I’ve been feeling very unsettled this past week. I can’t quite put my finger on why, but it probably has something to do with uncertainty. 

There’s the job I applied for: I’m still waiting to hear about that. So there’s the not knowing.

I rarely talk about politics on this podcast, but we all know there’s a presidential election coming up in November. I’m optimistic, but until our new president has taken the oath of office in January, there’s some uncertainty there, too.

Retired not even two months, my husband has been approached with a unique job opportunity. He’s still waiting on an offer, but he’s open to the possibility. More uncertainty.

We haven’t closed on the condo. We haven’t even set a closing date. But we’ve met with the mortgage broker a couple of times, and we’re setting ourselves up for a smooth closing: last week we had the home inspection; we’ve moved money into place; we’ve uploaded the required documents. But there’s this lingering thought that everything will be better, easier–or maybe “I will feel more at ease”–once we’ve closed on the condo. 

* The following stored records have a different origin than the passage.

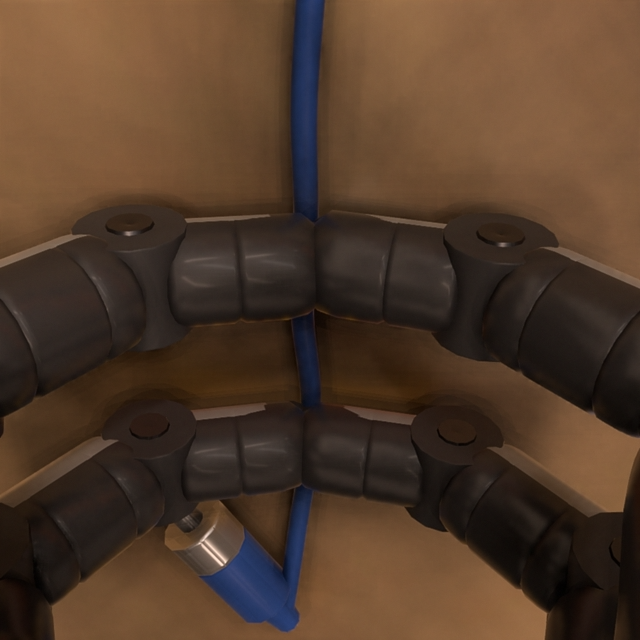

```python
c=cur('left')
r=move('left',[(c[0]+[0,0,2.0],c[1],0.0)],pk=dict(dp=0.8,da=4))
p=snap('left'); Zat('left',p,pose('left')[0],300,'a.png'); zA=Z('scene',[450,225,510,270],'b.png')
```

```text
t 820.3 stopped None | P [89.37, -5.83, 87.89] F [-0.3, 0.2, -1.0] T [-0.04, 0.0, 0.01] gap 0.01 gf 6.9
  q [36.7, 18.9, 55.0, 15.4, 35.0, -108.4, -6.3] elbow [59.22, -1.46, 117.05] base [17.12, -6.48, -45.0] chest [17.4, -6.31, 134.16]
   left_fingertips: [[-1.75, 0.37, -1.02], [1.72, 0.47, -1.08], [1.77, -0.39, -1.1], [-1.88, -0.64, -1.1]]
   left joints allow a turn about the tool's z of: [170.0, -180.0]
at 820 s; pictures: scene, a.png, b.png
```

I also find myself threading the needle of staying in a zen-like place of abundance while not spending money frivolously. Honestly, it’s where I like to live. Maybe the challenge now, is staying out of fear, you know that scrimp and save and barely get by mindset. That sense of lack.  

I don’t like uncertainty. Never have. I like knowing. Setting expectations. Something solid, you know, that you can hang your hat on. 

Even as I say that it occurs to me that some of the certainty I used to think existed was an illusion. The unspoken rules of when and how you retire. The pithy sayings:

“Early to bed, early to rise makes a man healthy, wealthy and wise.” That’s some fucking bullshit. Some people work multiple jobs and will never be healthy, wealthy or wise. They will always be poor. It’s just not that easy.

And, of course, I’ve learned that certainty can lead to complacency. Look at what happened in 2016.

Waiting around for certainty is a form of perfectionism. 

If I’m honest, for me it all comes down to fear. Remember when I was asking, “What if we can’t buy the condo? What if we can?” See how I managed to find fear both ways?!  

So what’s the antidote to uncertainty? One of the best things I do for myself every week, I do on Sundays. I take a look at my calendar and all of the tasks that I’ve set for myself for the upcoming week, and I re-evaluate and prioritize them. I identify the single most important thing and a few other B-level things I will accomplish that week. Then I downgrade, reschedule and/or delete everything else. This provides me with clarity, eliminates overwhelm, and I feel a sense of accomplishment and pride at the end of each week, because I’ve guaranteed my own success.

There’s also a sense of doing what’s in my control to do. I imagine the outcome that I know I want, and, assuming things fall my way, know certain things need to be done in order to pave the way. My contributions, my actions, alleviate my uncertainty. 

And I lean into Jennifer Pastiloff’s clarifying question: “Where am I deciding that it’s hard beforehand?” 

It’s up to me. I get to decide. To quote Orson Welles, “If you want a happy ending, it depends on where you stop the story.”